The complete works of an artist, writer, musician, group, etc., is a collection of all of their cultural works. For example, Complete Works of Shakespeare is an edition containing all the plays and poems of William Shakespeare. A Complete Works published edition of a text corpus is normally accompanied with additional information and critical apparatus. It may include notes, introduction, a biographical sketch, and may pay attention to textual variants.

Similarly, the term body of work may be used to describe the entirety of the creative or academic output produced by a particular individual or unit.

==Terminology==
Complete works may be titled by a single word, "Works". "Collected works" is often treated as a synonym. A distinction began to be seen clearly in the second half of the 18th century.

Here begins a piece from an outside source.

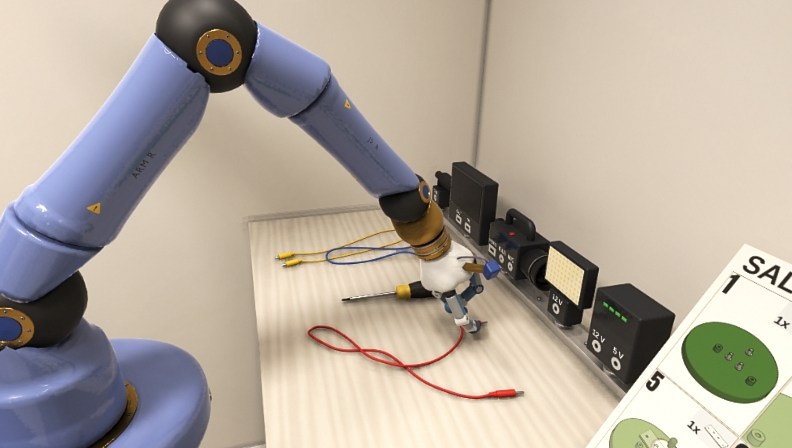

The Latin language equivalent Opera Omnia is still used in English, for example, to refer to the works of Galen or Leonhard Euler. German usage distinguishes :de:Gesamtwerk as a complete corpus, :de:Gesamtausgabe for a published edition of the works, and Gesammelte Werke or collected works that may be selective in some way. A contrasting term is "selected works", which is a collection of works chosen according to some criterion, e.g., by prominence, or as a representative selection.

==Examples==
- The first literary author to have "complete works" published, in the modern sense, has been identified as Gerbrand Adriaenszoon Bredero, in 1637/8.
- The first critical complete edition of a musical composer's works has been identified as Joh. Seb. Bach's Werke (of Johann Sebastian Bach) published 1851 to 1926 by the Bach Gesellschaft at Leipzig, in 46 volumes.
- The Opera Omnia Leonhard Euler, a compilation of the works of the mathematician Leonhard Euler, began publication in 1911 and volumes were still being compiled for publication as of 2022.
- The Iwanami Shoten complete works of Natsume Sōseki, new edition, set up a Japanese model for complete works of other authors.